Adelaide Alaís Alves Targino da Silva
Psicóloga – Casa Durval Paiva
CRP 17/4085
Quando um profissional se submete a trabalhar com o processo de adoecimento ele deve estar preparado para um eterno aprender e reaprender, portanto ele deve estar aberto para essa experiência e, consequentemente, não saíra o mesmo, seja como pessoa ou profissional.
A Organização Mundial de Saúde (OMS) em 1948 afirmou que, saúde é o estado de completo bem-estar físico, mental e social, não apenas a ausência da doença, ou seja, o cuidar vai para além do diagnóstico médico, seja ele qual for. Os processos de adoecimento, principalmente os que ameaçam a vida de alguma forma, não se resumem apenas ao adoecimento físico, mas também a um luto simbólico de algo que não está mais presente, gerando nos indivíduos sentimentos ambivalentes, de medo, estresse, ansiedade, tristeza e culpa. A forma como cada pessoa vivencia um diagnóstico é subjetiva tanto para ela, quanto para o grupo ao qual pertence, envolve contextos históricos com outros adoecimentos, fases do desenvolvimento, idade e como lida com as perdas.
O psicólogo vai atuar na linha de frente desse processo de elaboração e ressignificação do adoecimento fazendo uma ponte entre o indivíduo, seus familiares e equipe. Quando uma pessoa está enfrentando uma doença, tudo o que ela tem como crença, ideais e o que pensa sobre o mundo e se mesma são colocados à mesa. Mudanças no corpo, rotina, família, trabalho e finanças começam a surgir, fazendo-a acreditar que ela perdeu totalmente o controle, algo que comumente não se está preparado para enfrentar.

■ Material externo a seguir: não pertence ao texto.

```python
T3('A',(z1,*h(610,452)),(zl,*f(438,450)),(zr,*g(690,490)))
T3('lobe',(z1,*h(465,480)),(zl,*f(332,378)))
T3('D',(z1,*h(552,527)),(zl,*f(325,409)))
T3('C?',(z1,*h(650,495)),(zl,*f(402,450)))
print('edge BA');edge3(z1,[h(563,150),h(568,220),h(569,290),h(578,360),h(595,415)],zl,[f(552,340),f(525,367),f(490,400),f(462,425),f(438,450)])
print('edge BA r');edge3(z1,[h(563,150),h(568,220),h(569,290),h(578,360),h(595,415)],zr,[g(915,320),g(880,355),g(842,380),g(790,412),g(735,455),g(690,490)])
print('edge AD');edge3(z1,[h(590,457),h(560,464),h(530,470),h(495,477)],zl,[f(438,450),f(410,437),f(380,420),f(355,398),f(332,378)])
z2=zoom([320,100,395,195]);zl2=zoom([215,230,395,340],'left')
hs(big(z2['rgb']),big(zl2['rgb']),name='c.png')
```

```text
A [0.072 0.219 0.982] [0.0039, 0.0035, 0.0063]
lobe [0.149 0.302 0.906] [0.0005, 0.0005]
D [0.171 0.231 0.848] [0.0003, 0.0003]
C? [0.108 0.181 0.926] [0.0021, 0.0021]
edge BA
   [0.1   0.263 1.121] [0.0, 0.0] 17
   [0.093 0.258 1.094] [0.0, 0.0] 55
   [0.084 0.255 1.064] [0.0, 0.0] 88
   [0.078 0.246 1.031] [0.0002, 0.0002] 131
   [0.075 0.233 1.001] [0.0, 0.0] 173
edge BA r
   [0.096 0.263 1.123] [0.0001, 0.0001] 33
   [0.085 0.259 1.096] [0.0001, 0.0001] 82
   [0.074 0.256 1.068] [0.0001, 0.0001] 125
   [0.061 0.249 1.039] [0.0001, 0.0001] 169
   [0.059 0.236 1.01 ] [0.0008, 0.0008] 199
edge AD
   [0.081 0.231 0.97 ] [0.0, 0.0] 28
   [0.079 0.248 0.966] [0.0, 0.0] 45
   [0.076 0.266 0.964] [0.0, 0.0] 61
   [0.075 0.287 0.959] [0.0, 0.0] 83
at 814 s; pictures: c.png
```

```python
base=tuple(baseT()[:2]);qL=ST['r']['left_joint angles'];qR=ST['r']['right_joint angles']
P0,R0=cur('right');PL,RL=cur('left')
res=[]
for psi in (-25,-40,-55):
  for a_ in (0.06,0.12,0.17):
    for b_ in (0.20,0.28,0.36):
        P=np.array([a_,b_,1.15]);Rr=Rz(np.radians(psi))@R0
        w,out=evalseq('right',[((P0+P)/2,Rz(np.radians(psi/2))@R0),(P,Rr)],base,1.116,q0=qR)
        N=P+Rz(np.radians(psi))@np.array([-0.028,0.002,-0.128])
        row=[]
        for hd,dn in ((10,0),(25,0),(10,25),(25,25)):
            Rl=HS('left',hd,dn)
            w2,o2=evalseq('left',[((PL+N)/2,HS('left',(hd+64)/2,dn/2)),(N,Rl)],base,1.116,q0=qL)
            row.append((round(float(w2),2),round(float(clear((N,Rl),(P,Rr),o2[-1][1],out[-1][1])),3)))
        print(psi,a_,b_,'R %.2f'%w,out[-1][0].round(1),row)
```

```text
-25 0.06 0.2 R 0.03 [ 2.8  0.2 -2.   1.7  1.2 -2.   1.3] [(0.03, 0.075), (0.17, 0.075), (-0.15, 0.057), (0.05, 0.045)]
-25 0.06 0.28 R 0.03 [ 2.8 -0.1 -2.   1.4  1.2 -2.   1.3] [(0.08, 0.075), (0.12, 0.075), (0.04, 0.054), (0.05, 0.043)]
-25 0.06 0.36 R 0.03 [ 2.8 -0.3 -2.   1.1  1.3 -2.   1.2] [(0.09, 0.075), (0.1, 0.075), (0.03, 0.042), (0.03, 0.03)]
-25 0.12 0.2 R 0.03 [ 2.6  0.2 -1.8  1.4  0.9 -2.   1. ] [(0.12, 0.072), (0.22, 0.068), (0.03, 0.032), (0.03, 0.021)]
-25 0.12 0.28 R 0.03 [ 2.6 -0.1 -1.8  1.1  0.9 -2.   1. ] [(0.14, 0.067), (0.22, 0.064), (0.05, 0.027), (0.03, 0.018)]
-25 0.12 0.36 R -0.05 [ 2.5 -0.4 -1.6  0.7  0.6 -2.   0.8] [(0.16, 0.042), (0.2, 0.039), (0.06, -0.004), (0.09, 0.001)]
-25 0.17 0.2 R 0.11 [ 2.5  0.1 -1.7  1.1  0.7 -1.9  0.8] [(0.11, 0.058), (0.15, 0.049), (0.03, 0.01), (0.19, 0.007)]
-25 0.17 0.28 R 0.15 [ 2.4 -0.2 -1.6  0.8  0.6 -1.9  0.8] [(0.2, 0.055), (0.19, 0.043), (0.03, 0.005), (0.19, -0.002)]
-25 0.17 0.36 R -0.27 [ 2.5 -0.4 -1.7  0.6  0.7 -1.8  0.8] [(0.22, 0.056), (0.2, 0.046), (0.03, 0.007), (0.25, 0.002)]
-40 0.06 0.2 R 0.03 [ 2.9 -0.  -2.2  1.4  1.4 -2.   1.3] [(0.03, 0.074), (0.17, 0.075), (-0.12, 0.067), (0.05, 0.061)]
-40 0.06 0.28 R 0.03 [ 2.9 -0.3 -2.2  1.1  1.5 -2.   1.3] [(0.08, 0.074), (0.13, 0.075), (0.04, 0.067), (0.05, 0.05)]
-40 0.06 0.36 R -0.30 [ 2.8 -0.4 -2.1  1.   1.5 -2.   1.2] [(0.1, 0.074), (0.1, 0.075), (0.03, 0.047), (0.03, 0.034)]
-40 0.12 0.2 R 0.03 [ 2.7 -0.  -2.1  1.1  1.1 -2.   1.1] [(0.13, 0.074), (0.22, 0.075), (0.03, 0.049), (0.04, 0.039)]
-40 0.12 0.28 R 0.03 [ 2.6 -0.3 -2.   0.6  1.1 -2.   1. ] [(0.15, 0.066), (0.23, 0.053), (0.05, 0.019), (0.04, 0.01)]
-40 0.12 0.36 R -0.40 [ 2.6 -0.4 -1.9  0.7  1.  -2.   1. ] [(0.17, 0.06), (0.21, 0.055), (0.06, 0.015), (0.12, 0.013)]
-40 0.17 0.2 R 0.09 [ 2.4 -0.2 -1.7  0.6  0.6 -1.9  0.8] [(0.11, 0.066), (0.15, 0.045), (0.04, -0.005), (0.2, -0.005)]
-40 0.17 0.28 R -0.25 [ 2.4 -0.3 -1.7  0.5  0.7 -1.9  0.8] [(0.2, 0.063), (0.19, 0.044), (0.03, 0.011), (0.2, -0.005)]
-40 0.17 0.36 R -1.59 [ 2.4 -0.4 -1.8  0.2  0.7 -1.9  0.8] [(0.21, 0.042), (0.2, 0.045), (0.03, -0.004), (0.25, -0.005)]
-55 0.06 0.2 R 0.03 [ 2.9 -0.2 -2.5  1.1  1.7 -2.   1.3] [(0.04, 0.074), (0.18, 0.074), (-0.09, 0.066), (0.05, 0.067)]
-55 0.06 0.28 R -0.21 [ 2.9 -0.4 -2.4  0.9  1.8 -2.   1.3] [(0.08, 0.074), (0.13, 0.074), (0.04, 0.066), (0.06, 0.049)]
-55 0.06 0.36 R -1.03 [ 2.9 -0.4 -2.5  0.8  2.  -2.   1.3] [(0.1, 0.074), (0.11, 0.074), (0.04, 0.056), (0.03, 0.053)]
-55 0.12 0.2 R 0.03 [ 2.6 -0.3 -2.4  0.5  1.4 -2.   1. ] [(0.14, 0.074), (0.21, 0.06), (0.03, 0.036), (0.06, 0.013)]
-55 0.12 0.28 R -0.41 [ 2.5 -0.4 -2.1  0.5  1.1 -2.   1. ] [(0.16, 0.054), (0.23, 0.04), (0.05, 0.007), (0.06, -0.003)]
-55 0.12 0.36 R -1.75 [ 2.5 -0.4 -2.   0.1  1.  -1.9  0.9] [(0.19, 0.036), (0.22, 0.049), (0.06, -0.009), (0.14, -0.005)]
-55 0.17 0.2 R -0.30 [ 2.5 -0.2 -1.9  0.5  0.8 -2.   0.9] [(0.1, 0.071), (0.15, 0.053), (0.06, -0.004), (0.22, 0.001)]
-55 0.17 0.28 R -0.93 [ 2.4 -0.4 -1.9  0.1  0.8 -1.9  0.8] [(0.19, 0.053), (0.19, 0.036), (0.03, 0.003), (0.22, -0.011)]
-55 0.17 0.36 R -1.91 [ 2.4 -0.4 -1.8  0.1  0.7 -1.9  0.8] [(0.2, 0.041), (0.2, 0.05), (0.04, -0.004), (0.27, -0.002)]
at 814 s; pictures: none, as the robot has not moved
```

O profissional irá auxiliar no momento do diagnóstico de forma que, o sujeito e os envolvidos conheçam o diagnóstico, suas estratégias de enfrentamento e suas possibilidades de adaptação para a nova realidade. Cada pessoa irá interpretar o processo de adoecimento de forma diferente, portanto, o tratamento vai se estender a todos os envolvidos de forma singular desde o paciente, redes de apoio, seus familiares, cuidadores e profissionais. O respeito e um ambiente onde essa subjetividade possa ser expressada vai trazer ao paciente e seu acompanhante a oportunidade de elaboração diante da nova realidade. Os sujeitos precisam sentir-se seguros que poderão trazer seus maiores medos e seus pensamentos mais íntimos e serão ouvidos de forma genuína, acolhedora, ética e profissional.
Trazendo um pouco para nossas experiências, no percurso nos cuidados a pacientes acometidos com doenças que ameaçavam a vida, especificamente pacientes oncológicos na Casa Durval Paiva, vivenciamos junto a esses pacientes e familiares as mais diversas formas de enfrentamento. Ainda que tenhamos a teoria, a prática nos mostra que ninguém vivencia do mesmo jeito pois, muitas vezes, as dores vão para além do adoecimento.
Alguns episódios marcantes que podemos exemplificar essa questão: em uma visita de rotina, quando uma mãe não sabia como introduzir o uso da touca para a filha que acabará de cair todo o cabelo. O marido não tinha conseguido e para ela também era muito ruim, porque sempre lembravam dos cabelos longos e cheios da filha e começavam a chorar. Participamos desse processo e foi diferente de tudo que já vivenciamos. Outra situação foi em meio a uma dinâmica grupal (Projeto Grupo Mãos Dadas voltado para as mães e acompanhantes), durante uma dinâmica onde era preciso dizer o que sentiam falta, uma mãe relatou sentir falta de como o filho era antes de ser amputado, de como ele era antes de tudo, “não faltava um pedaço”.
Esses relatos reais, só reafirmam que o cuidado transcende não somente a visão do diagnóstico e patologia, mas temos que estar atentos aos pequenos detalhes, discursos marcantes de uma mãe que ainda não elaborou a perda do membro de um filho e que se sente culpada por ainda ter falta disso, mesmo que o filho esteja bem. Outra que ainda sente pela dor da vaidade da filha e se vê sem poder fazer nada, apenas buscar estratégias que possam de alguma forma atenuar o momento. Com isso, vemos que a perda da saúde é bem mais que só a ausência de doença e é nesse contexto que atuamos, nesses relatos diários ou nos olhares que nem mesmo as mais elaboradas palavras conseguiriam descrever.